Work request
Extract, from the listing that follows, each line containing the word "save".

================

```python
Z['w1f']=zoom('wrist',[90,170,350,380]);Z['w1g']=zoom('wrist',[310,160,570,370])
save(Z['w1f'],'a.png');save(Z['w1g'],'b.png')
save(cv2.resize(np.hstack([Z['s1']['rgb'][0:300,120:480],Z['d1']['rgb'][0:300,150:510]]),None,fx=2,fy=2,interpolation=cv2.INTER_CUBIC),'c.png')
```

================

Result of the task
save(Z['w1f'],'a.png');save(Z['w1g'],'b.png')
save(cv2.resize(np.hstack([Z['s1']['rgb'][0:300,120:480],Z['d1']['rgb'][0:300,150:510]]),None,fx=2,fy=2,interpolation=cv2.INTER_CUBIC),'c.png')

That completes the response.